La Fed pronta a frenare

09/01/2009

La Fed teme i rischi di un aumento delle pressioni inflazionistiche da caro-petrolio. Gli analisti prevedono una «stretta» a fine mese. Trichet prospetta un recupero graduale dell’Eurozona.

Il presidente della Federal Reserve Alan Greenspan ha sorpreso ieri i mercati con il linguaggio più risoluto da vari anni a questa parte nel sottolineare i rischi di un aumento delle pressioni inflazionistiche – legato ai rincari del petrolio – e nell’indicare la volontà della Banca centrale Usa di contrastarle con determinazione. Gli analisti hanno interpretato le sue parole anzitutto come la conferma definitiva che la Fed inizierà ad alzare i tassi a fine mese, e in secondo luogo come un avvertimento che la manovra potrebbe essere rafforzata e accelerata con successivi rialzi in tempi e modi più aggressivi di quanto sia generalmente ipotizzato oggi.

Il dollaro, che era sceso fino a 1,2351 per un euro – massimo da due mesi – è quindi ritornato sui suoi passi a 1,2248.
Non che Greenspan abbia esplicitamente suggerito che il rialzo di fine giugno possa essere di 50 punti base anziché dei 25 che sono previsti dal consensus degli analisti: tuttavia è parso chiaro che la Fed si riserva ampi margini di flessibilità. Immediata la reazione da parte dei titoli del Tesoro Usa, che hanno perso terreno – soprattutto i biennali – proprio per la possibilità di attivazione di un ciclo più aggressivo di stretta monetaria, mentre il dollaro ha guadagnato terreno: era sceso fino a 1,2351 per un euro – minimo da due mesi – è quindi ritornato sui suoi passi a 1,2248, e secondo vari osservatori dovrebbe continuare a rafforzarsi nei prossimi giorni.

Tra l’altro, ieri la Banca centrale canadese ha lasciato inalterati i tassi ed è parsa meno preoccupata di Greenspan, sostenendo che la sua visione sulla crescita economica e l’inflazione resta «essenzialmente immutata» rispetto ad aprile benché riconosca che i rincari del greggio avranno effetti sull’inflazione.
«Greenspan ha gettato una doccia fredda sulla speculazione nel mercato obbligazionario, la quale scommetteva su una stretta della Fed troppo lenta che consentisse all’inflazione di tornare a essere un reale fattore nell’economia» ha detto Paul Calvetti di Barclays Capital.

Il messaggio di Greenspan è stato inviato in teleconferenza all’International Monetary Conference a Londra e il suo passaggio-chiave sta nell’esplicita affermazione della possibilità che il giudizio corrente della Fed sull’evoluzione dell’economia e dell’inflazione potrebbe rivelarsi errato, e quindi richiedere «quanto è necessario» per mantenere la stabilità dei prezzi.
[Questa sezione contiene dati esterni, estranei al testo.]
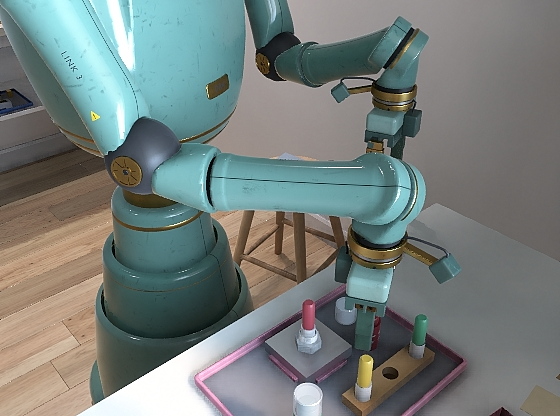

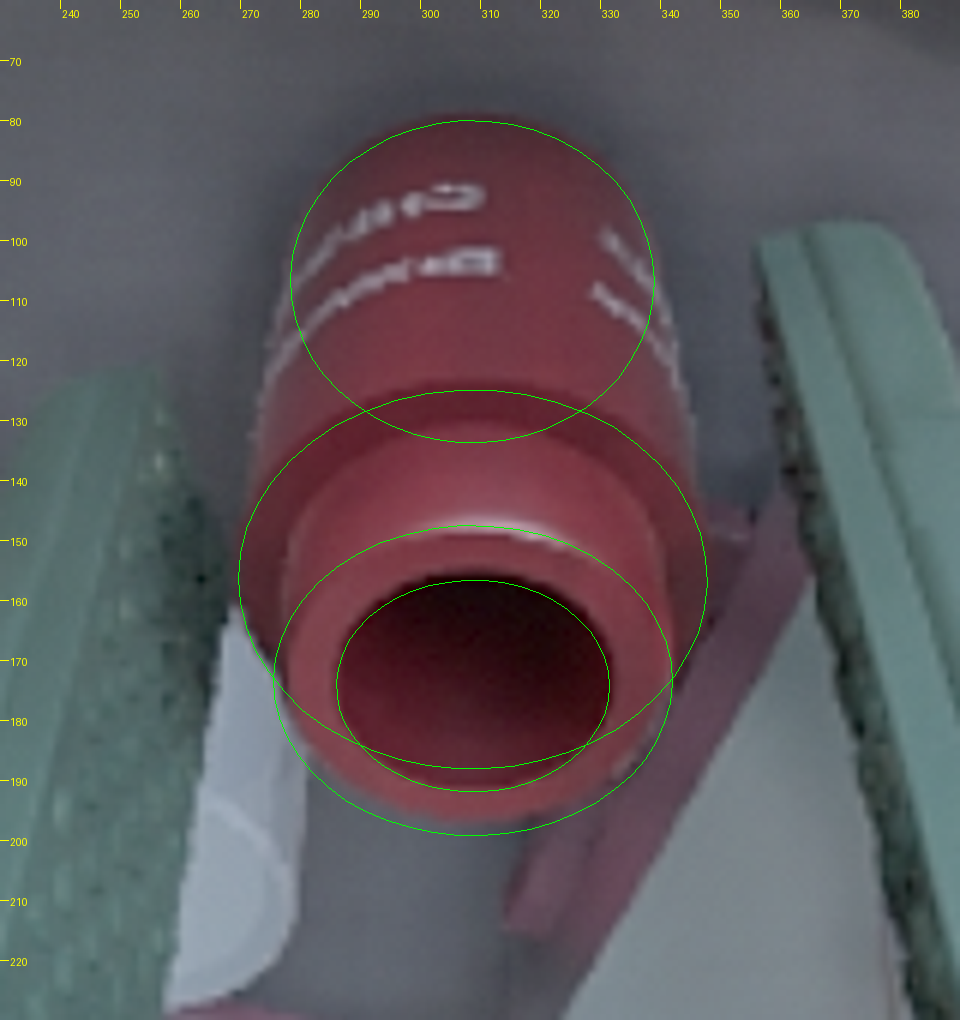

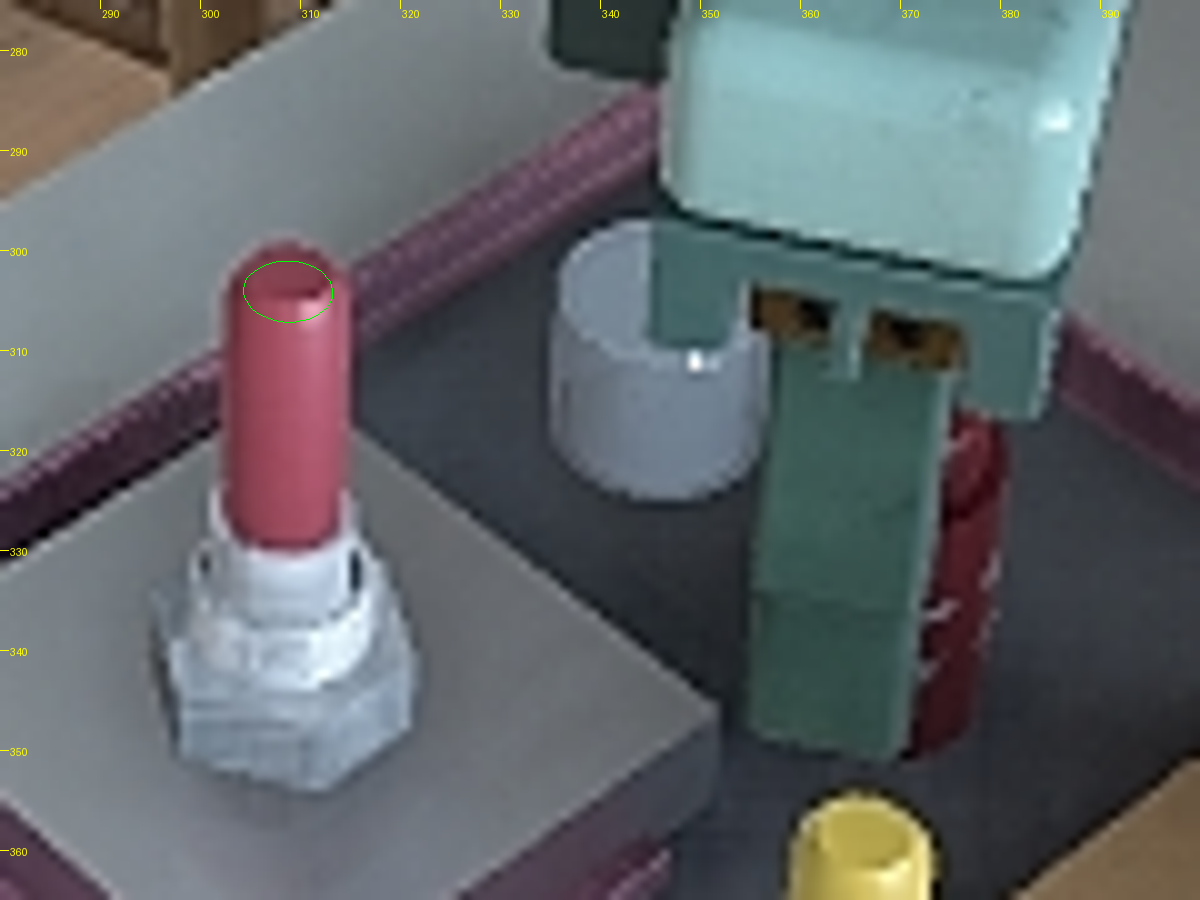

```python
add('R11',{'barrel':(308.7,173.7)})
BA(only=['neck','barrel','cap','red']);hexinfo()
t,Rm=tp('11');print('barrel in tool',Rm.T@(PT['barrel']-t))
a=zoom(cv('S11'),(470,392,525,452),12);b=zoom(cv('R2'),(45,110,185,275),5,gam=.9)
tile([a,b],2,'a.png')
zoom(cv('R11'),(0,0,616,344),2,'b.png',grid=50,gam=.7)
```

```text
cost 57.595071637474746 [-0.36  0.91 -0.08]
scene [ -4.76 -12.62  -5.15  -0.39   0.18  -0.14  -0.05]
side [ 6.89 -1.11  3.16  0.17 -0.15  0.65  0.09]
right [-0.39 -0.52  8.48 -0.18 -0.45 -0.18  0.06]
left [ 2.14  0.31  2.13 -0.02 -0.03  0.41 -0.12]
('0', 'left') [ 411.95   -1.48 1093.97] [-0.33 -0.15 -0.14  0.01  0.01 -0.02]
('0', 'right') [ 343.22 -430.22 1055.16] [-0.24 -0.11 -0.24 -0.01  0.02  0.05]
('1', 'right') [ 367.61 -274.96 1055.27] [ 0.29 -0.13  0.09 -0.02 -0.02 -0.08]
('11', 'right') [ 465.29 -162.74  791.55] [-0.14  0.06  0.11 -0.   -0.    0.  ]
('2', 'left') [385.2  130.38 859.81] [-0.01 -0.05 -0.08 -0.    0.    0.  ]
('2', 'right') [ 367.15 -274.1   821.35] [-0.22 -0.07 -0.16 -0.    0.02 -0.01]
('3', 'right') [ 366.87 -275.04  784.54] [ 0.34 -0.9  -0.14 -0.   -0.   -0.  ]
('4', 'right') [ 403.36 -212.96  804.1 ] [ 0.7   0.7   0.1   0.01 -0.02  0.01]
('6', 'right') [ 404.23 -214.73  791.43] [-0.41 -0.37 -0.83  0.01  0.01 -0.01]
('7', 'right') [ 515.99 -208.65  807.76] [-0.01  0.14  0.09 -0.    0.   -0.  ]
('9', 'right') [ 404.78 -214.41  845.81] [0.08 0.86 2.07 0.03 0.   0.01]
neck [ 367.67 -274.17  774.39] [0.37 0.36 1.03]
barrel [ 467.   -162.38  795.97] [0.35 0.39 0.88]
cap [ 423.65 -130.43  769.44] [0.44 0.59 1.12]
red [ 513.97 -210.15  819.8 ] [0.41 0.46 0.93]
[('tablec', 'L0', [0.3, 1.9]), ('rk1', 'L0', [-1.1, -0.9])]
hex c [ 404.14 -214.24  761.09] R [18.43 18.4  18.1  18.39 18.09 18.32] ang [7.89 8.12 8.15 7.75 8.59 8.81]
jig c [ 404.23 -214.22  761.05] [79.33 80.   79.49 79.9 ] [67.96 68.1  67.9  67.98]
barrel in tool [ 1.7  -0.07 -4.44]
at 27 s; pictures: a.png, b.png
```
In particolare, «la persistenza del rialzo dei prezzi dell’energia costituisce un elemento di preoccupazione nello scenario dei costi» delle aziende, la cui forte ripresa dei profitti e delle assunzioni di personale ha evidenziato «il ritorno di un significativa capacità di alzare i prezzi». «Le più alte quotazioni del petrolio, se persisteranno, dovrebbero spingere i prezzi al consumo e il livello complessivo dei prezzi in questo Paese», ha sottolineato Greenspan augurandosi una inversione del trend.
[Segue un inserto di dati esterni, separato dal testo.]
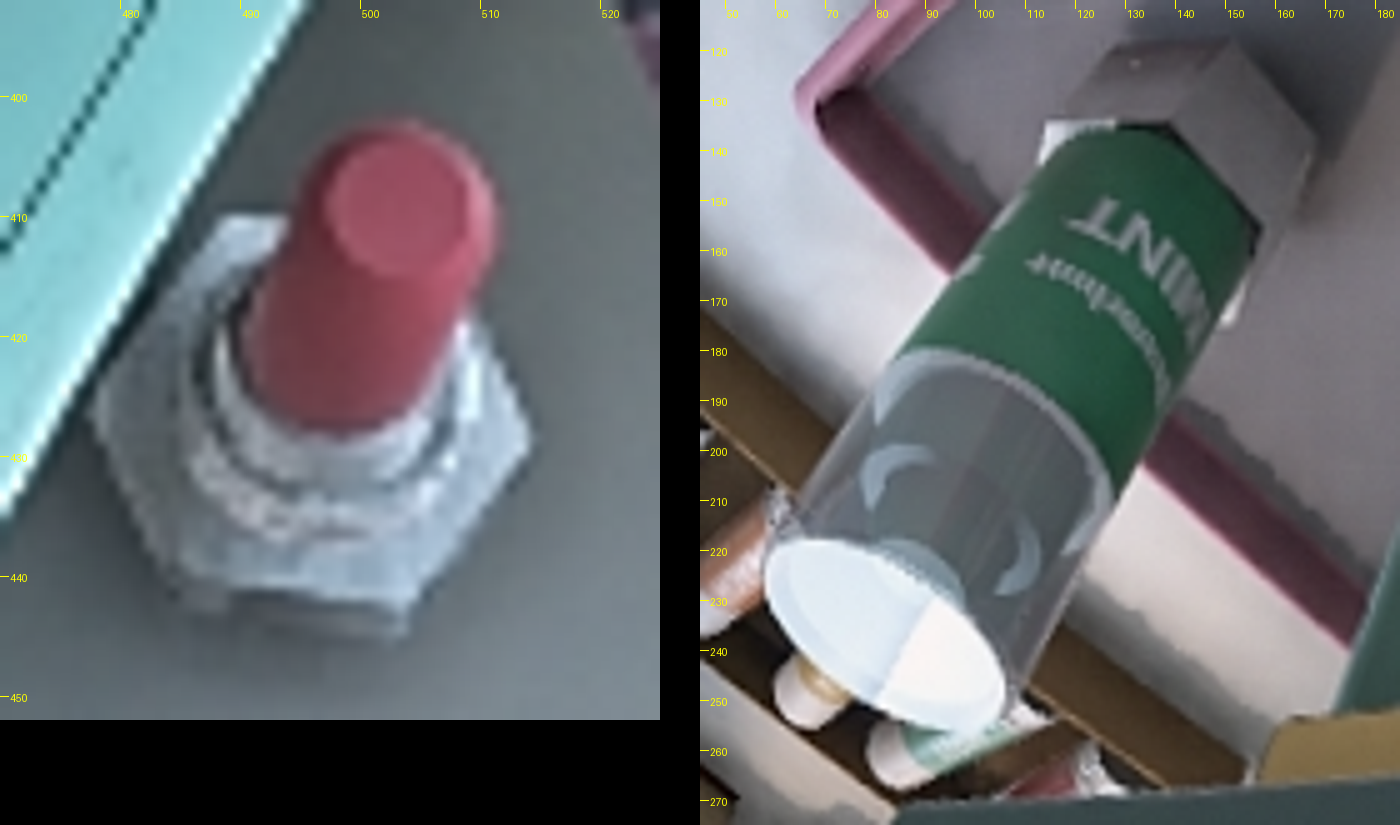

Il presidente della Fed, infine, ha detto di attendersi che la ripresa dell’economia aiuterà a ridurre nel prossimo anno o biennio il deficit federale, che continua a preoccuparlo sul lungo termine, e ha avvertito che l’eventuale ritorno di tendenze protezionistiche a livello internazionale stimolerebbe l’inflazione. Ieri anche il presidente della Bce, Jean-Claude Trichet, intervenuto alla conferenza monetaria di Londra, ha affermato che i dati recenti confermano un graduale recupero economico nell’Eurozona e dicendosi fiducioso che nel 2005 l’inflazione resterà sotto il 2 per cento.